This is by a young girl who I saw on YouTube about a year or so ago, and felt she had a Carmelite vocation.  I wrote to her and she immediately wrote back.  We wrote for a little bit because I was easily convinced that she had a charism for this order and would be happy in a traditional Carmelite convent that prayed the Latin Carmelite liturgy.  Good news!  She's finding her way to Carmel!   I just hope she remembers me in her prayers!  Something tells me that she will remember all her "YouTube friends".  :-)  

Please pray that she will always seek to do the Holy Will of God, and that in this she becomes a saint.
+

03 April 2011

O Sacred Head Surrounded

I can't imagine that it is too early to hear this, although in this point of the liturgical year, Christ is yet to even teach the significance of the multiplication of the loaves and fishes.

Since, however, we know the significance, let us meditate on his sacrifice, to become "Bread from Heaven" to us, even at every Mass,
and thus prepare our hearts to better try to know, love and serve him
in all that we do.
May our hearts cry tears of true sorrow for our sins, like that of the poor sinner turned saint, St. Mary Magdalene, and in true supplications, have the disposition to kneel at his feet when we next see him
at his holy Sacrifice.
+


O sacred head, surrounded
by crown of piercing thorn!
O bleeding head, so wounded,
reviled and put to scorn!
Our sins have marred the glory
of thy most holy face,
yet angel hosts adore thee
and tremble as they gaze

I see thy strength and vigor
all fading in the strife,
and death with cruel rigor,
bereaving thee of life;
O agony and dying!
O love to sinners free!
Jesus, all grace supplying,
O turn thy face on me.

In this thy bitter passion,
Good Shepherd, think of me
with thy most sweet compassion,
unworthy though I be:
beneath thy cross abiding
for ever would I rest,
in thy dear love confiding,
and with thy presence blest.


Words: Henry Williams Baker (1821-1877), 1861;
after Bernard of Clairvaux (1091-1153);
and Paul Gerhardt (1607-1676)


Thoughts on The 4th Sunday of Lent

+JMJ+

There is an old, and always valid axiom in the Catholic church that says, "the law of how you pray (as) the law of your faith (as) the law of how you live", and in Latin, "Lex Orandi.  Lex Credendi.  Lex Vivendi."   In other words, how you live, the things you accept and do not accept, show what you truly believe, and then this shows how you truly pray.  Prayer, of course, includes liturgical worship.
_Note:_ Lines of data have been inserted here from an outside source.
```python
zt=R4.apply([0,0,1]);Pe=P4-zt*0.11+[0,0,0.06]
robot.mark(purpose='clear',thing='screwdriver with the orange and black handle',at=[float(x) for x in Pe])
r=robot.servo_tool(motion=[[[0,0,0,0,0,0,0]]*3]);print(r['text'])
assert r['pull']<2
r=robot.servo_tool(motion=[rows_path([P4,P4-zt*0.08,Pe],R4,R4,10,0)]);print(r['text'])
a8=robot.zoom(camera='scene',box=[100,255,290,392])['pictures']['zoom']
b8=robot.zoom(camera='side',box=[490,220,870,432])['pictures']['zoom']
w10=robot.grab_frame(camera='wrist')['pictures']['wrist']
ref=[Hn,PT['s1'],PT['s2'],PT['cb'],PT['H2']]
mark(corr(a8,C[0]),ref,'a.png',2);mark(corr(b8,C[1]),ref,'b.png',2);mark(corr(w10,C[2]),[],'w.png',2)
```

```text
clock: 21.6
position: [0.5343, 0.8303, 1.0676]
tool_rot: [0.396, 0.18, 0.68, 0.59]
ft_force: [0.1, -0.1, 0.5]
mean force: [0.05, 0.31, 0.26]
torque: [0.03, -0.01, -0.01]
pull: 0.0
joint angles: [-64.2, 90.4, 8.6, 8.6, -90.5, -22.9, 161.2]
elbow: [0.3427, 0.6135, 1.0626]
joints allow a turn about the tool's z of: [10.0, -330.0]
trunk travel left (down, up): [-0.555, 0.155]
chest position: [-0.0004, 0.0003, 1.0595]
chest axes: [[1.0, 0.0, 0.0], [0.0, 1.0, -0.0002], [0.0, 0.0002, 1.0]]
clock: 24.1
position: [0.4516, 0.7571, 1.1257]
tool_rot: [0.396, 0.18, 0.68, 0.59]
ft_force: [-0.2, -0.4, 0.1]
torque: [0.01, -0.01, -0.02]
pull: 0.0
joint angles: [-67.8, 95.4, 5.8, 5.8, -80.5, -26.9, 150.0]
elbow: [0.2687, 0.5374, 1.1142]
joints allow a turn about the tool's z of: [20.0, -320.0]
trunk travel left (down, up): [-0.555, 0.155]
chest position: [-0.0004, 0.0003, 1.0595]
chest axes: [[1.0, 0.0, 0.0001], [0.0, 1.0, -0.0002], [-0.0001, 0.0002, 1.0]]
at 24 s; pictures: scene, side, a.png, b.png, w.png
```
There is a school of thought that although is considerably popular among Catholics but is seriously flawed.  That thought is a modernistic manner of worship in general.  People attend the Mass in shorts, and even with the opportunity to change before attending, people will dress for comfort first with no thought to modesty, much less solemnity.  Quite often, their Mass celebration is focused in the error of immanentism, as if the highest good was our charity to our neighbor and not God Himself.  This article is not to demean the people who do this, but to help those who will read this examine the philosophies behind this type of casual attitude towards the Holy Sacrifice of the Mass, and its consequences on souls.


Schnorr Von Carolsfeld
In today's Gospel, we see Jesus's multiplication of the loaves and fishes, and commands that the fragments be gathered, lest they be lost.    This miracle* (*and yes, it most certainly was a miracle, and not merely an exaggeration, or a lessen in human prudence  --- as some in grave error like to suggest) impresses the people so much, since they were given something their bodies most needed.  Jesus, knowing that they would want to make him king so that they would always be fed, literally, ran off into a mountain, alone, to pray.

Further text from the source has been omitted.